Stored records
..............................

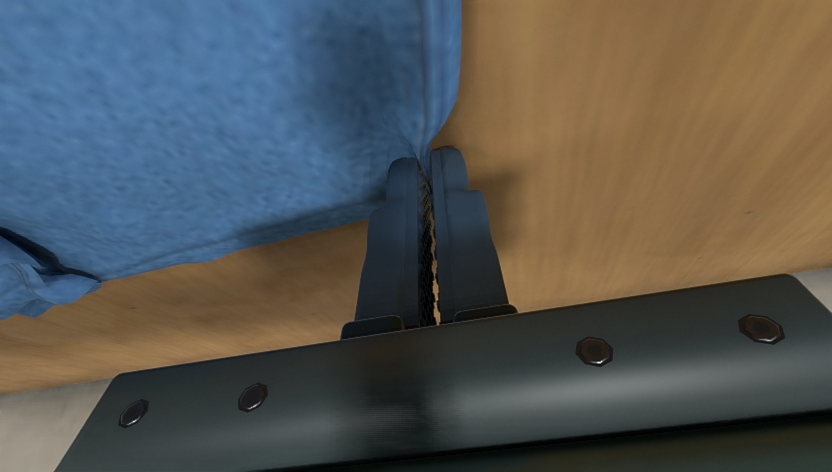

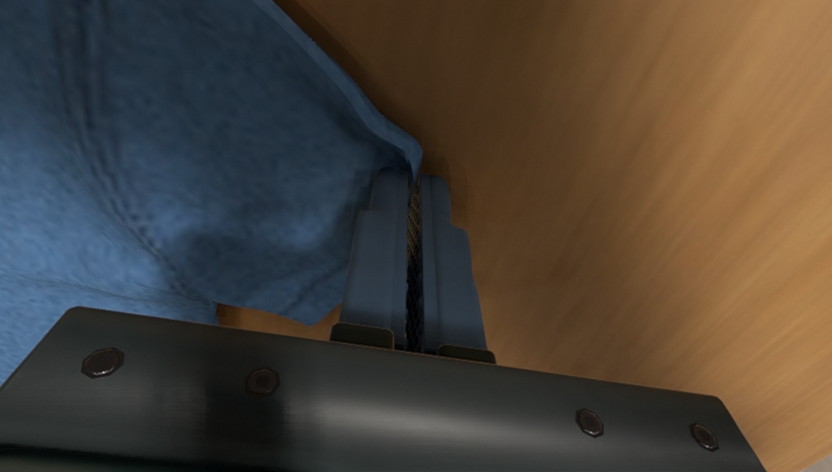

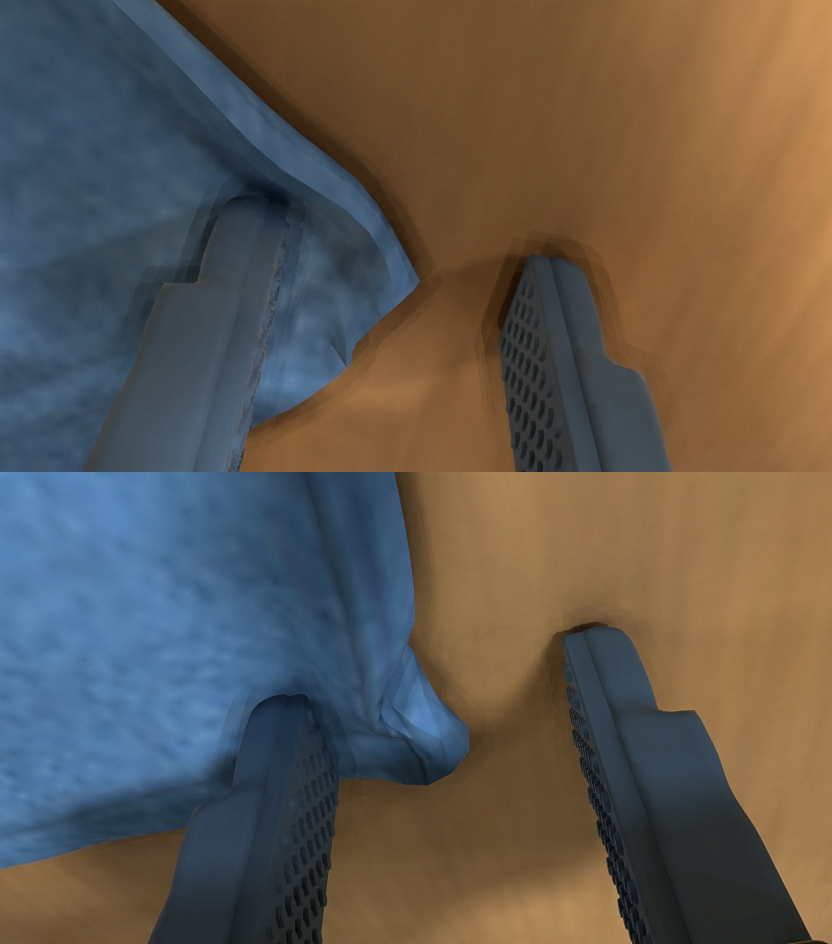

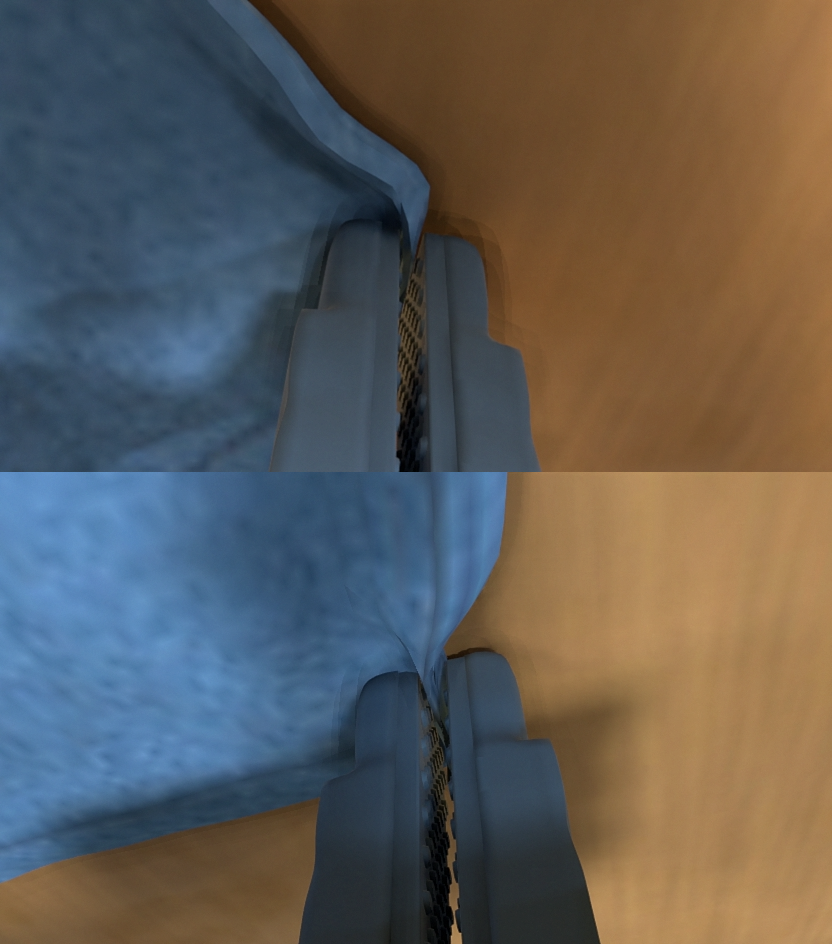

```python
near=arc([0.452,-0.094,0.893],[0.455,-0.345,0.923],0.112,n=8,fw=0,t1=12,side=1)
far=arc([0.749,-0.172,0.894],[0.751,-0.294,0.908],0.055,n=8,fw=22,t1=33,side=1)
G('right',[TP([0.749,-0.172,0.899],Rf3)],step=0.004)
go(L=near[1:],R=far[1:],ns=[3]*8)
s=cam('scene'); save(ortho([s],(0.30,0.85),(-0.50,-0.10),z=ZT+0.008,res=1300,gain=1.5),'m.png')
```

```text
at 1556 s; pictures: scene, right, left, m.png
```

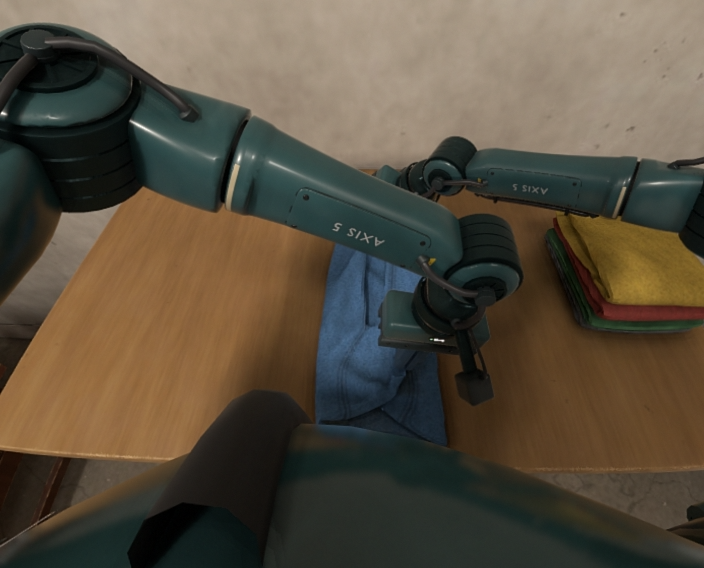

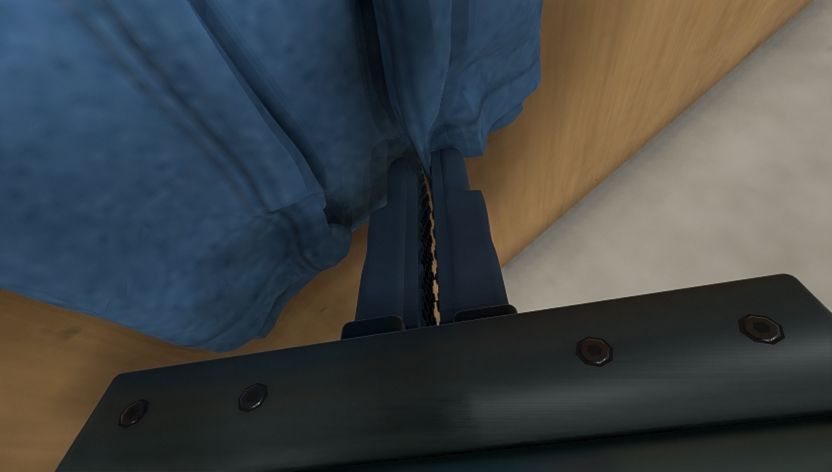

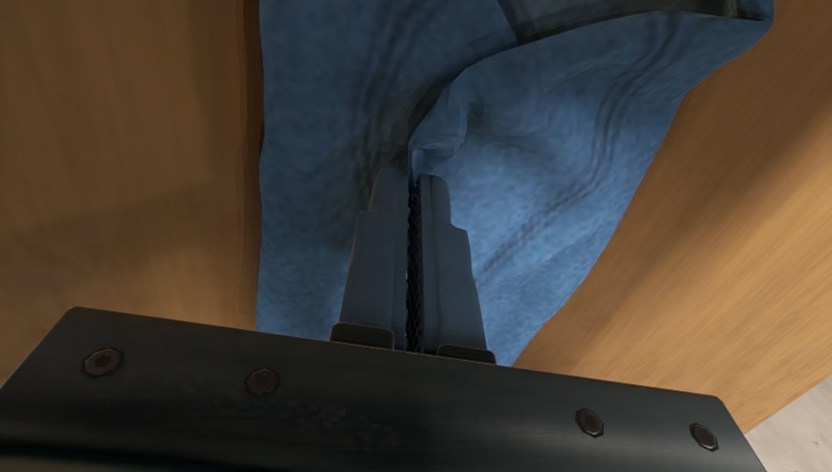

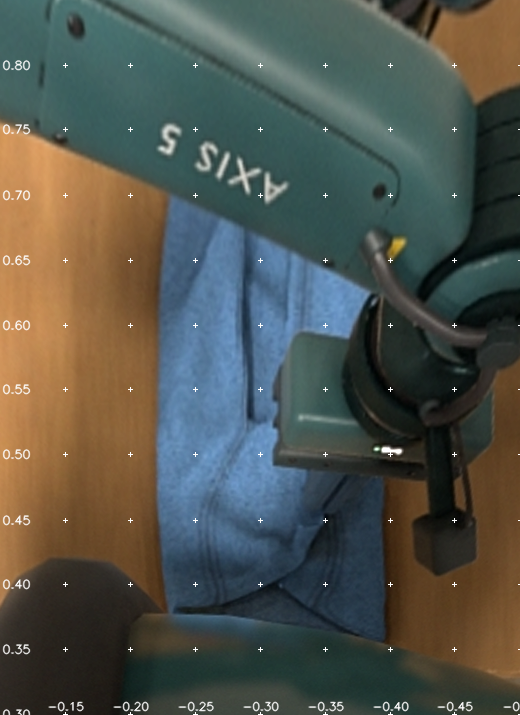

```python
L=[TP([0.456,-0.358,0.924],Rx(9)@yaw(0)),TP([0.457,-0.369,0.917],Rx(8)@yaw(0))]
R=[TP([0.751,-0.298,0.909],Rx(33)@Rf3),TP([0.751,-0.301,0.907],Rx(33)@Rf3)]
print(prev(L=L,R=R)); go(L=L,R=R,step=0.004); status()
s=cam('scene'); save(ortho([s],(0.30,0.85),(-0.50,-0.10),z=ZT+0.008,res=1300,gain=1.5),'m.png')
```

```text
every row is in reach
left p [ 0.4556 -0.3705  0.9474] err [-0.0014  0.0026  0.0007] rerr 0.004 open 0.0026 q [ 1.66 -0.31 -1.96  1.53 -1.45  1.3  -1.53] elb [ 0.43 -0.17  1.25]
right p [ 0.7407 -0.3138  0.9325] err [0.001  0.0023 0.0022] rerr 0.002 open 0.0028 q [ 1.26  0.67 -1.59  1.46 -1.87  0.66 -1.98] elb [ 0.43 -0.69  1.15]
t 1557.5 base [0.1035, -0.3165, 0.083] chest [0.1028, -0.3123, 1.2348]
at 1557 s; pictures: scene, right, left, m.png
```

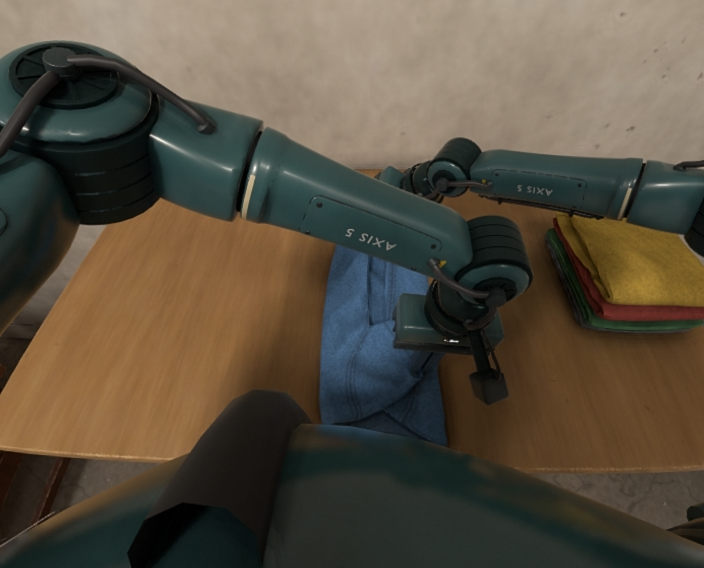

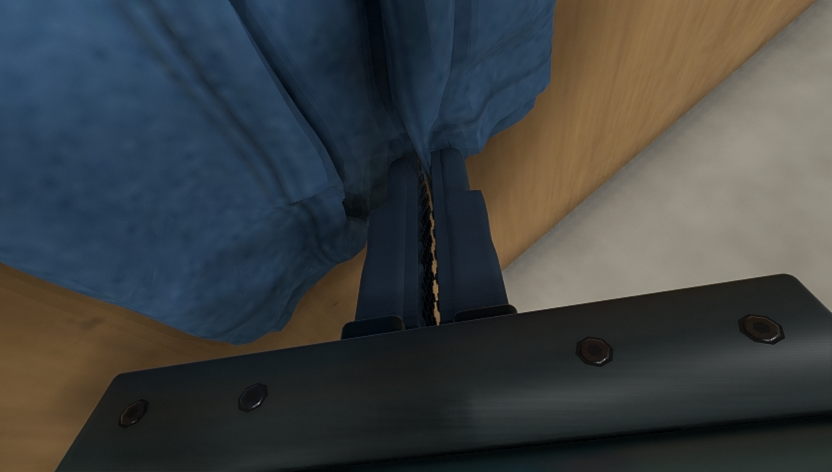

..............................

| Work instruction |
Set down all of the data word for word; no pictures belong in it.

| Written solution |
```python
near=arc([0.452,-0.094,0.893],[0.455,-0.345,0.923],0.112,n=8,fw=0,t1=12,side=1)
far=arc([0.749,-0.172,0.894],[0.751,-0.294,0.908],0.055,n=8,fw=22,t1=33,side=1)
G('right',[TP([0.749,-0.172,0.899],Rf3)],step=0.004)
go(L=near[1:],R=far[1:],ns=[3]*8)
s=cam('scene'); save(ortho([s],(0.30,0.85),(-0.50,-0.10),z=ZT+0.008,res=1300,gain=1.5),'m.png')
```

```text
at 1556 s; pictures: scene, right, left, m.png
```





```python
L=[TP([0.456,-0.358,0.924],Rx(9)@yaw(0)),TP([0.457,-0.369,0.917],Rx(8)@yaw(0))]
R=[TP([0.751,-0.298,0.909],Rx(33)@Rf3),TP([0.751,-0.301,0.907],Rx(33)@Rf3)]
print(prev(L=L,R=R)); go(L=L,R=R,step=0.004); status()
s=cam('scene'); save(ortho([s],(0.30,0.85),(-0.50,-0.10),z=ZT+0.008,res=1300,gain=1.5),'m.png')
```

```text
every row is in reach
left p [ 0.4556 -0.3705  0.9474] err [-0.0014  0.0026  0.0007] rerr 0.004 open 0.0026 q [ 1.66 -0.31 -1.96  1.53 -1.45  1.3  -1.53] elb [ 0.43 -0.17  1.25]
right p [ 0.7407 -0.3138  0.9325] err [0.001  0.0023 0.0022] rerr 0.002 open 0.0028 q [ 1.26  0.67 -1.59  1.46 -1.87  0.66 -1.98] elb [ 0.43 -0.69  1.15]
t 1557.5 base [0.1035, -0.3165, 0.083] chest [0.1028, -0.3123, 1.2348]
at 1557 s; pictures: scene, right, left, m.png
```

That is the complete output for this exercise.